Como he mencionado no busco culpabilidad, sino tal vez, un poco de responsabilidad, pero de hacerlo, no la hallo en su mayoría en los cónyuges, sino en el sistema; en su raíz. En la repetida e histórica equivocación de regalar pistolas a los niños en lugar de acuarelas o zapatillas de danza. En valorizar la riqueza sin profundizar de dónde viene y qué ha tenido que hacer quién para amasarla. En esa educación, carente de acertados valores, que nos vuelve bizcos al enseñarnos a no despegar nuestros ojos del ombligo. E insensibles, porque no hacemos sino aniquilar, cual “Atilas”, aquello u aquellos que nos encontramos a nuestro paso, con tal de lograr poder, fortuna y gloria.

Lástima de nuestra parcial ceguera, aquella que nos llena los bolsillos mientras “jibariza” nuestra alma. Lástima; porque poder, fortuna y gloria otorgan placer, mientras la bondad, corona con laureles y mayúsculas nuestra felicidad. Pero tal vez sea predicar en el desierto, porque el rumbo parece ya marcado a fuego, siempre hacia lo fugaz y superficial, hacia el envoltorio y no al contenido. Sospechando, que además de sistema e inercia histórica, la tendencia se sostiene por la empatía hacia el mínimo esfuerzo. Lo exige en mucha mayor proporción desgranar, analizar y plantearse, que ver correr instantáneamente las páginas gráficas de nuestra App de Tik Tok.

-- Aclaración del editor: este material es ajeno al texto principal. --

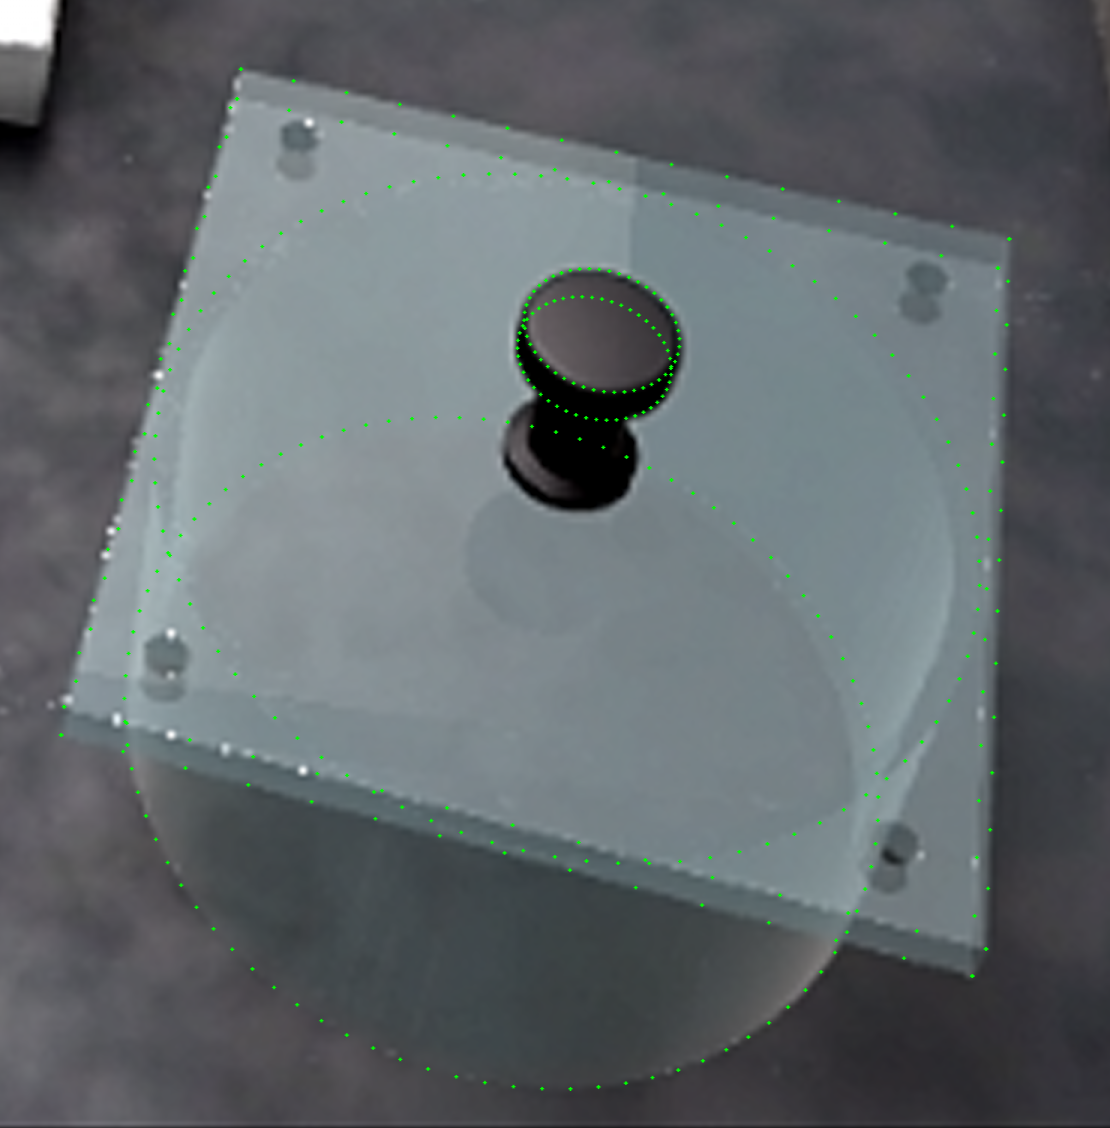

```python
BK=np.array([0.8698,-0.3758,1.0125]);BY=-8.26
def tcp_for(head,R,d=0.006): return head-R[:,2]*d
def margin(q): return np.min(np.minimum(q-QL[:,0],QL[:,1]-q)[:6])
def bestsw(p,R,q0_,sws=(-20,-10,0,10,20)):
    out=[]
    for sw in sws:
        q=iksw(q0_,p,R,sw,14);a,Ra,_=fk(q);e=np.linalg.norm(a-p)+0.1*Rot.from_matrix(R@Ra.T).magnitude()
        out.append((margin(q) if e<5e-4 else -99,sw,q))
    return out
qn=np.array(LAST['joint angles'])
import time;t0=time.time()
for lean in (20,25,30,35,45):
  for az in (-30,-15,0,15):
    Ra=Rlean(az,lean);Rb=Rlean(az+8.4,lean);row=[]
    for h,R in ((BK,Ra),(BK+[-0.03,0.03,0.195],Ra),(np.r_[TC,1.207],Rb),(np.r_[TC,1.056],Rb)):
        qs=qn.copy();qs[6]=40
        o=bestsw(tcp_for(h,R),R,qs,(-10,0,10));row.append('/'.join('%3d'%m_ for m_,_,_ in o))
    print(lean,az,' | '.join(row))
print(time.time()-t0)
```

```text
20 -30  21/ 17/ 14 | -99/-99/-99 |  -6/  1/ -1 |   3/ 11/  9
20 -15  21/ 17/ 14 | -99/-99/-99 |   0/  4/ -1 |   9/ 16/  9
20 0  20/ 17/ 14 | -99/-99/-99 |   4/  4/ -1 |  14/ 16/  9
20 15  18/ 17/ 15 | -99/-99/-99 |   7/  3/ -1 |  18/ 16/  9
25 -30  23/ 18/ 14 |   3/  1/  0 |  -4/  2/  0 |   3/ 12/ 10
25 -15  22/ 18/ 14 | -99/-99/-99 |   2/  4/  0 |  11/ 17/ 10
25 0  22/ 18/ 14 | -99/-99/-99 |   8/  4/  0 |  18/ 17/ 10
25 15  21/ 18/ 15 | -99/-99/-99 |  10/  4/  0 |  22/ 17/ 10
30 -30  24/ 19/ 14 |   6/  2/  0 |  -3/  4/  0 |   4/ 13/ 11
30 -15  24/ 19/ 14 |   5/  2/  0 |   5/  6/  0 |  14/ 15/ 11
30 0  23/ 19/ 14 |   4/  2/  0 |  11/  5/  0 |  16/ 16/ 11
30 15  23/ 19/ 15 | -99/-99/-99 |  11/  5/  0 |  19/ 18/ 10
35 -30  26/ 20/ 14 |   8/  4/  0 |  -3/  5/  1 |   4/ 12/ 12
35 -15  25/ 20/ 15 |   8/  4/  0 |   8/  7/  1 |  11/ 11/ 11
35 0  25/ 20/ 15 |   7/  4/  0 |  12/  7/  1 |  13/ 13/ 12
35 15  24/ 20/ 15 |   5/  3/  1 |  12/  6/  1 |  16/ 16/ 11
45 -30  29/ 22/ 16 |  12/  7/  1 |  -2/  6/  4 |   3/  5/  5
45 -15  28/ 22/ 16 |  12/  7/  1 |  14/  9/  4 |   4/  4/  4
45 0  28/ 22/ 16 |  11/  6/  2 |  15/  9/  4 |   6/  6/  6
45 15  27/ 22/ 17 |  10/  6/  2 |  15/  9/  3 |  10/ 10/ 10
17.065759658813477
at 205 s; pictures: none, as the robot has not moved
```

A buen seguro que es mucho más entretenido, pero tal vez estemos corriendo un riesgo cuya gravedad no calibramos: el de perder nuestro sentido crítico, y acabar engullendo cual reses, todo aquello que nos quieran, interesadamente, hacer tragar. Convirtiéndonos en elementos manipulados y manipulables, adormecidos con el opio de una atractiva e irreal pantalla, en la que se nos muestren los becerros de oro a perseguir, sin permitirnos tocar y rascar su superficie. Acción que por otro lado nos demostraría, que de ninguna manera son de noble metal, sino de burda imitación; de cartón barato pintorreado.